CV

Paris, 7 novembre 1866.

Mon cher Panizzi,

Je reçois votre lettre, qui me fait beaucoup de peine pour beaucoup de raisons ; la première, à cause de vous ; la seconde, à cause de moi ; la troisième parce que je vois avec chagrin votre nature originale modifiée, et permettez-moi de le dire, un peu pervertie par le contact des Anglais. Rien n'est plus désagréable que d'avoir cette maladie peu poétique qu'on appelle la courante ; mais se rendre malade pour la dissimuler serait la pire chose du monde. Il est possible, je pense, de remédier à cela. Je ne sais si je vous ai donné un remède arabe, dont nos gens se trouvent très bien en Afrique. On met dans un bol de la gomme arabique pulvérisée, une once ou une demi-once, et on y ajoute de l'eau, goutte à goutte, de manière à en former une pâte assez épaisse, qu'on avale. Joignez-y un peu de sucre, si vous voulez. Cela opère de deux manières : médicalement et physiquement. Cela calme l'inflammation du tube intestinal, et cela le revêt d'une sorte de couche solide qui le met à l'abri des irritations pendant quelque temps. Je sais force officiers qui s'en sont trouvés merveilleusement. Permettez-moi d'espérer, mon cher ami, que vous ne renoncez pas tout à fait à vos projets et que vous vous appliquerez à concilier l'utile dulci, les soins de votre ventre et ceux de votre santé générale.

J'ai d'assez mauvaises nouvelles de Rome. Il paraît qu'on s'agite beaucoup. Le pape, de son côté, ne manque pas une sottise, à faire ou à dire. On paraît craindre que, aussitôt après le départ du corps d'armée, il y ait une révolution. C'est l'espoir des mazziniens, et il y a, dit-on, à Rome, un parti qui y pousse. On prétend ici que Ricasoli y aide de tout son pouvoir, tant parce que c'est son opinion, que par esprit d'hostilité personnelle contre l'empereur. Il me semble qu'il y a un peu d'exagération.

S'il arrivait quelque catastrophe, cela nous mettrait dans la position la plus difficile et la plus dangereuse ; car il est triste de le dire, mais c'est la vérité, le papisme est ici presque général.
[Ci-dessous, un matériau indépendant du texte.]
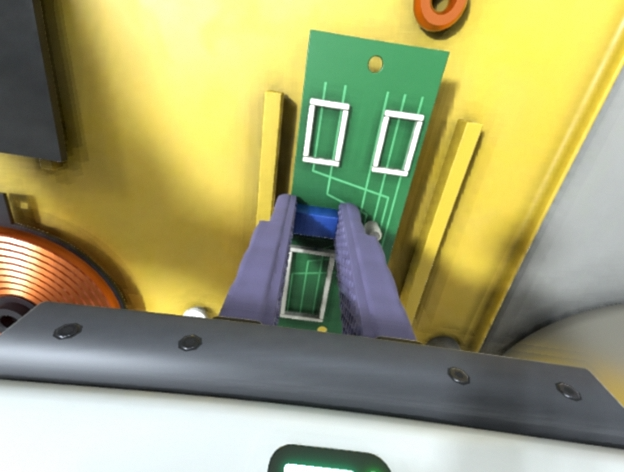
Voltaire a fait un fiasco solenne, et l'infâme est plus puissant que jamais. Vous noterez que toutes les inspirations déplorables qu'on donne au pape lui viennent de France.

Adieu, mon cher Panizzi ; donnez-moi promptement de vos nouvelles. Je pars ce soir. L'impératrice est très enrhumée ; l'empereur est parfaitement bien.